This blog has been disused for a while. Hardly anybody ever read it, so I decided to hardly ever write for it. But now I’ve decided to use it, for a while at least, to start posting comments on things I am reading, copied from my notebooks. These are not edited, and particularly not made to function as stand-alone essays. I.e., I have not tried to paraphrase the arguments from the books that I may be discussing. The first book I’m doing this with is Thomas Piketty’s “Capital and Ideology”. Page references are to the 2020, hardcover, English language edition, published by Belknap Press.
4/12/20 Piketty “Capital & Ideology” c. p. 250
I think his “ternary” or “trifunctional” classification of societies is wrong, but not totally off, and the distinction with later “proprietarian” societies is valid. [See 4/4/20 for earlier thoughts.]
I think the target he’s aiming at is societies based on orders, that is traditionally defined, maybe divinely ordered classes of people, usually though not exclusively heritable, where the paradigmatic type of the class includes wealth (or lack thereof), status, functions (duties), and privileges. This may be more-or-less amenable to lumping into the three “estates” of the Ancien régime, certainly those divisions would have been seen as primary in Medieval Europe – but a society of the orders doesn’t end there. It also defines you as a yeoman farmer, a Roman provincial colon, a miller, a blacksmith or other artisan, a mariner, fisherman, or merchant. These roles may be 100% determined for you by inheritance, as per the edict of Diocletian, or they may be determined for you early in life, as in an urban Medieval guild apprenticeship, but once chosen, they are (at least theoretically) all-embracing, and determine all the important circumstances of your life.
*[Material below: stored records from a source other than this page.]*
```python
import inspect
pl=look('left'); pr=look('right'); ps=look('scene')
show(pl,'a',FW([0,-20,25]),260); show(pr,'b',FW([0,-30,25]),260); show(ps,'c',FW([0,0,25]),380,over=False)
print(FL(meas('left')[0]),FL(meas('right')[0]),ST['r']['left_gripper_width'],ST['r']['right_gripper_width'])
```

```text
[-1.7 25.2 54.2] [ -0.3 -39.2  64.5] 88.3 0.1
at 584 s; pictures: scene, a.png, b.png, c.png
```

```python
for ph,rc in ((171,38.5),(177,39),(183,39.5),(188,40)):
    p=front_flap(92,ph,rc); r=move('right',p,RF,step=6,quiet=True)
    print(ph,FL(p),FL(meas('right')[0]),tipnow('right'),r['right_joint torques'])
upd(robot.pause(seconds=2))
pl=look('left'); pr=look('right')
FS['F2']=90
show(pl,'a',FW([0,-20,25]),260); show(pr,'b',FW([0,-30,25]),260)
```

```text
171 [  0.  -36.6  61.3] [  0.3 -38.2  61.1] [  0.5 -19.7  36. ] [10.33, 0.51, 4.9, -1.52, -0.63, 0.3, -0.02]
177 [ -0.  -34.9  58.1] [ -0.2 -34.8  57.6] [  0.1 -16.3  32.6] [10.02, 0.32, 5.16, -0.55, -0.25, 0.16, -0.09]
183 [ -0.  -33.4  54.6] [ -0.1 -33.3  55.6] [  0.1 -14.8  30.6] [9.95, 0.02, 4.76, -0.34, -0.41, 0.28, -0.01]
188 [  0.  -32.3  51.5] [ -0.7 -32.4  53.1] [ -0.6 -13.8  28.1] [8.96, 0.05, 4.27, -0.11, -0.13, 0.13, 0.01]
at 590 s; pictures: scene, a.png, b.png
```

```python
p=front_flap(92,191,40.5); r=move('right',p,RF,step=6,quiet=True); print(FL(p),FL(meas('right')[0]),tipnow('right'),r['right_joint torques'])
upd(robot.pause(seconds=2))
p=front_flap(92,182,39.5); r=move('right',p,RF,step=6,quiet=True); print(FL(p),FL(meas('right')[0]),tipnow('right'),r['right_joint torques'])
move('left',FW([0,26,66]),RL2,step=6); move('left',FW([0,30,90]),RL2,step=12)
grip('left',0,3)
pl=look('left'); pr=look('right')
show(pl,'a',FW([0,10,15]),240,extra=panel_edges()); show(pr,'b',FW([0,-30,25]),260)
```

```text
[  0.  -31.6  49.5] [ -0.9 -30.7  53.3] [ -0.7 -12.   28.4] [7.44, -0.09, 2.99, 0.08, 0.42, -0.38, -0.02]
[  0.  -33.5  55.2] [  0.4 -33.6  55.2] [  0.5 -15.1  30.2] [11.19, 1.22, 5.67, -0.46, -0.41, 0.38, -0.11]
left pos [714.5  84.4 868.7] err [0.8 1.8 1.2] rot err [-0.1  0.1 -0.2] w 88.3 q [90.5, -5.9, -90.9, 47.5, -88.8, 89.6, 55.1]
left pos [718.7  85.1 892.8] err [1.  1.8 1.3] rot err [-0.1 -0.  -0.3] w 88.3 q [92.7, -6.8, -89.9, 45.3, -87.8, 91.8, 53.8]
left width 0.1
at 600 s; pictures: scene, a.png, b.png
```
Unlike the strict ternary model, the society of the orders model can maybe be pushed way, way back, even to hunter-gatherer societies, where fixed roles might be defined only by sex/gender (possibly with some “two-spirit” alternative), along with transitory roles defined by age cohort. (Of course, aristocracy is not impossible in early societies, and slaves may exist.)
In terms of “inequality regimes”, it seems to me this gives us three relevant ideologies:
- Society of the orders: Inequality is justified by traditional roles (maybe divinely inspired), each with its duties and privileges.
- Proprietarian society: Property is in principle available to all, and may increased by hard work. Property is sacrosanct: otherwise, there is no guaranteed reward for work, and society will fall apart. Property may be unequally distributed, but this is because some people work harder, or worked harder, than others, and, in any case, redistribution of property (other than by free contract) is a cure worse than the disease. Anybody who cannot get ahead by their work is lazy or incompetent, and therefore undeserving.
- Social democratic: The aggregate wealth of society is the product of the labor of us all, and should be shared more-or-less equally between us. People who cannot work, for some reason, should be well-cared-for by reason of our common humanity. Material things (capital) is obviously necessary for production, but the legal fiction of private ownership of that capital contributes to production not in the slightest, and should not be allowed to exist (let alone richly rewarded). No one should be paid handsomely just for already being rich; in fact, all the capital of society should be collectively owned (socialized), and decisions as to its use made socially and democratically by all.
[Note the “social democratic” model above doesn’t specifically tie to anything Piketty has said, up to this point in the book.]
This may be controversial, but it seems to me that the main difference between what I’ve called the “social democratic” model and early Leninist communism is the addition by Lenin of vanguardism: until the people are ready to assume their full, democratic role, they must be led by a vanguard or party that has already attained the correct consciousness.
I am not distinguishing between social democracy and democratic socialism. I do not accept that the regulated capitalism in fact accepted by many social democrats as a compromise should be allowed to redefine the term. [Although Piketty, when he gets around to talking about it, uses the redefined term.]